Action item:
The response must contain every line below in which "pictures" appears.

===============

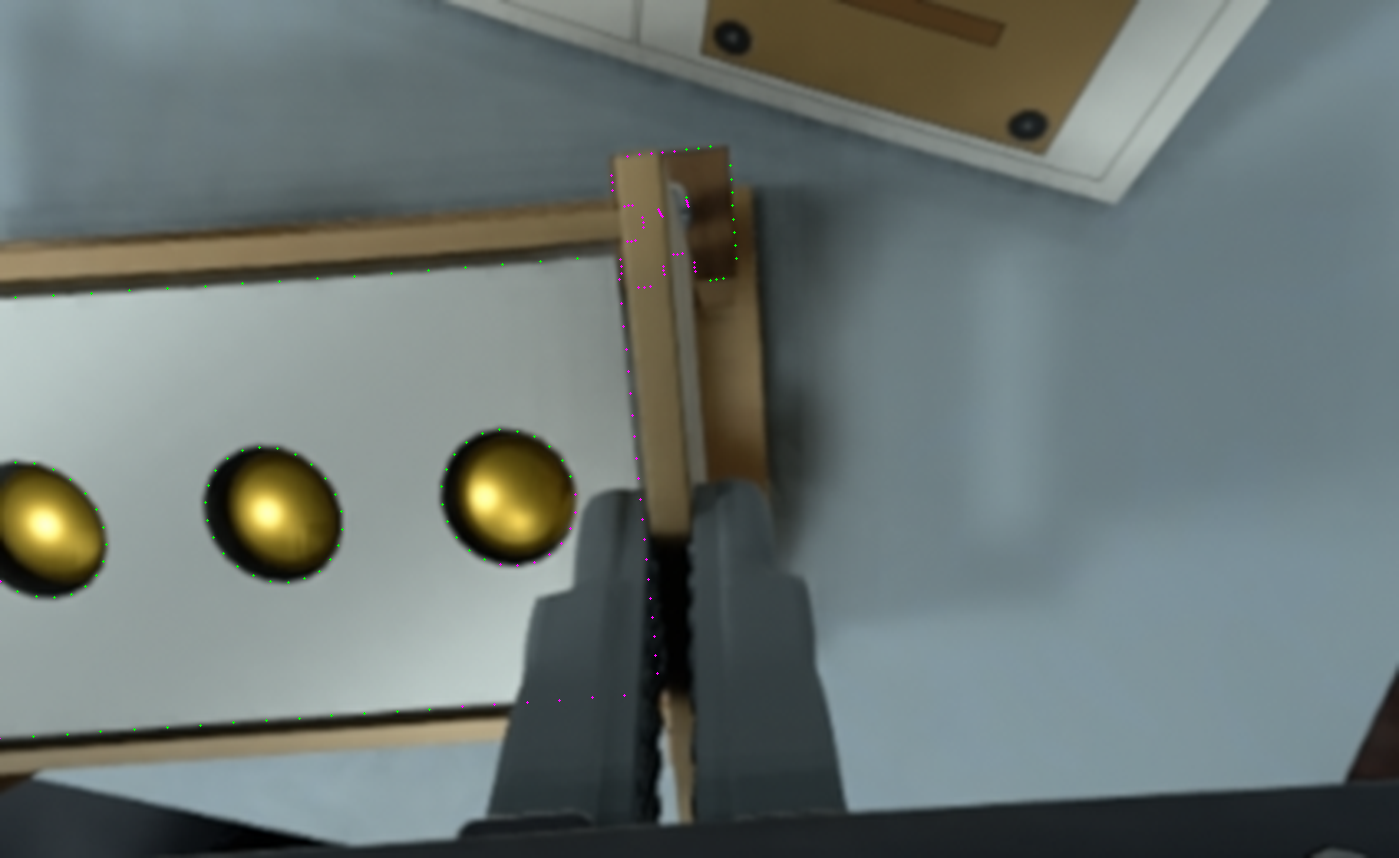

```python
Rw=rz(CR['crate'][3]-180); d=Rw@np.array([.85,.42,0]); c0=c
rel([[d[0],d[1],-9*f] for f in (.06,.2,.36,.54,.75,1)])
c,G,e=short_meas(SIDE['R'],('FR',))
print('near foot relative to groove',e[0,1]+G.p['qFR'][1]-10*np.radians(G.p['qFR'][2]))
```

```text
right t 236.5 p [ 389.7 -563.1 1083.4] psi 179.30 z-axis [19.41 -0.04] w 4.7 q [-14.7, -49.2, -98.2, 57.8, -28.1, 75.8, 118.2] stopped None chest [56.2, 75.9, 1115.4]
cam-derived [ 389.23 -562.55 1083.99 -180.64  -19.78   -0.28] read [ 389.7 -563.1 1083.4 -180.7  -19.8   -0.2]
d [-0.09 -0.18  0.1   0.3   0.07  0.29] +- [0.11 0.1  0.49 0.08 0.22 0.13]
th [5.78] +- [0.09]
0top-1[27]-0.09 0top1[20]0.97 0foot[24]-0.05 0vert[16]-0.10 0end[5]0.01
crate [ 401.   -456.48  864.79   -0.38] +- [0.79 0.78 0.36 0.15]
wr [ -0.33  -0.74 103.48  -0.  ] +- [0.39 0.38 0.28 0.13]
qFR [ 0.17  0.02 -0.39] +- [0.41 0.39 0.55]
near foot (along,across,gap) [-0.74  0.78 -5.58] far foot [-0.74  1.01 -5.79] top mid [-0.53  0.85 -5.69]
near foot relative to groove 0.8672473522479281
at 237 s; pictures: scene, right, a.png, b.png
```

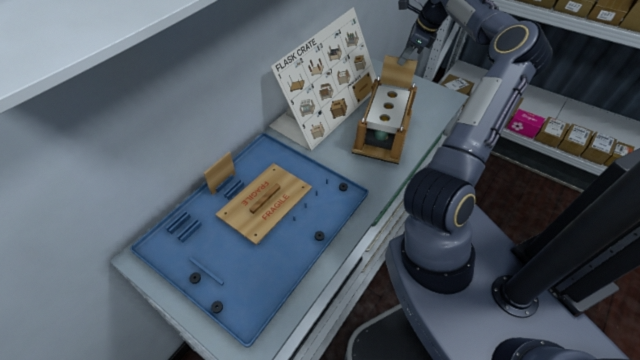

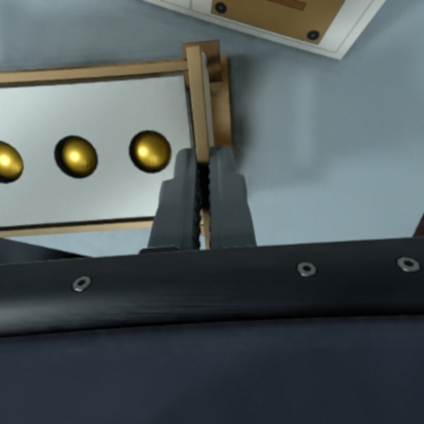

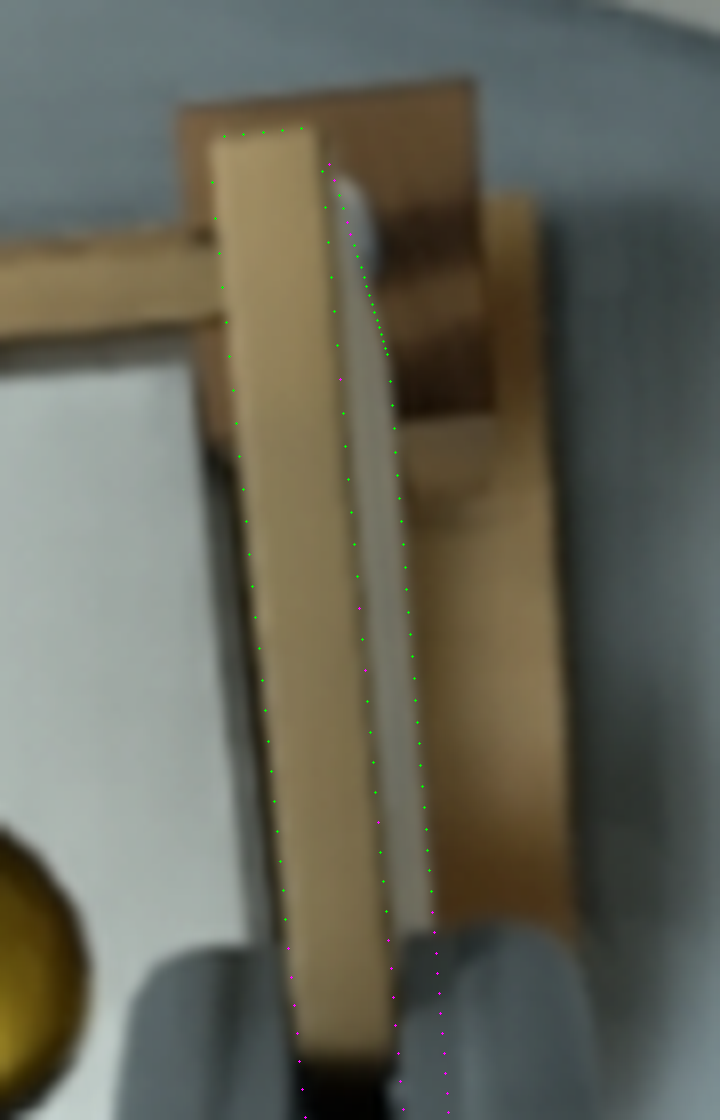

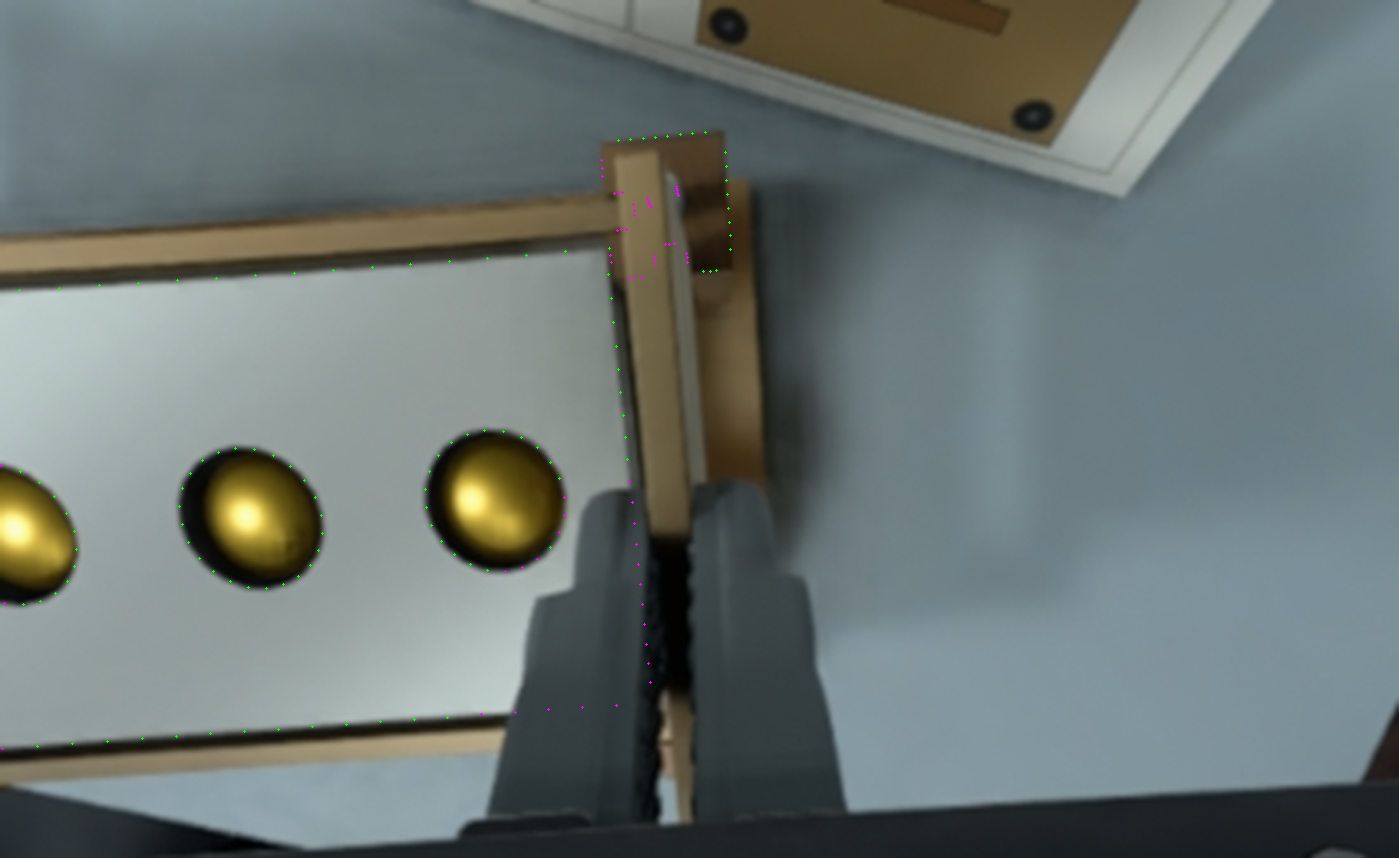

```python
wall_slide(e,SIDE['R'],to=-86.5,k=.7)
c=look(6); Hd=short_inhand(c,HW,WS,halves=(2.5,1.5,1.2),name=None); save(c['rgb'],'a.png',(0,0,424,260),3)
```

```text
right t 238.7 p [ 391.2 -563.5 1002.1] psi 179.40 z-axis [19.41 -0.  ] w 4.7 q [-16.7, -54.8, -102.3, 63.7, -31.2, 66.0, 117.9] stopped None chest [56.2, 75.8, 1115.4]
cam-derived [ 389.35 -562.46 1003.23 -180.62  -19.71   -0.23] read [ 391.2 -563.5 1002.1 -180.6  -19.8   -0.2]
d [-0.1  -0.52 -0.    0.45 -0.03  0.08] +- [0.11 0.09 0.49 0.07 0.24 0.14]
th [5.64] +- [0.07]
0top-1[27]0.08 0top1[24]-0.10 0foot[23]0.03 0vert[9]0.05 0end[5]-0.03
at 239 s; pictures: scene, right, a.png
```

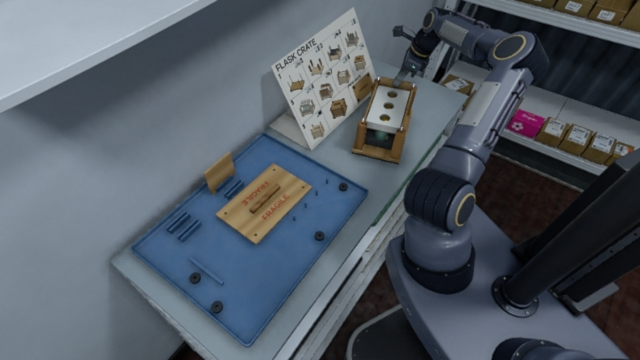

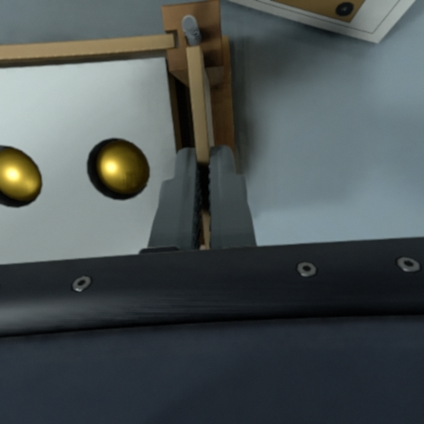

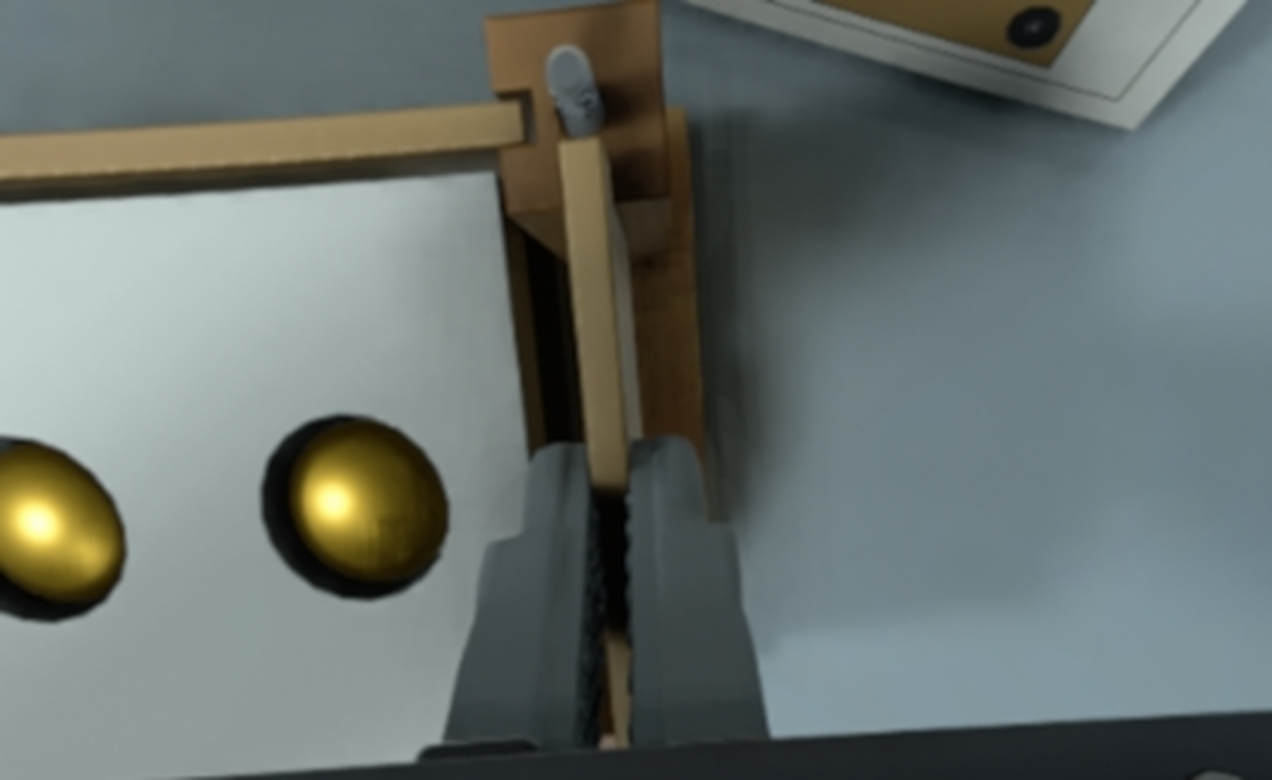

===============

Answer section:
at 237 s; pictures: scene, right, a.png, b.png
at 239 s; pictures: scene, right, a.png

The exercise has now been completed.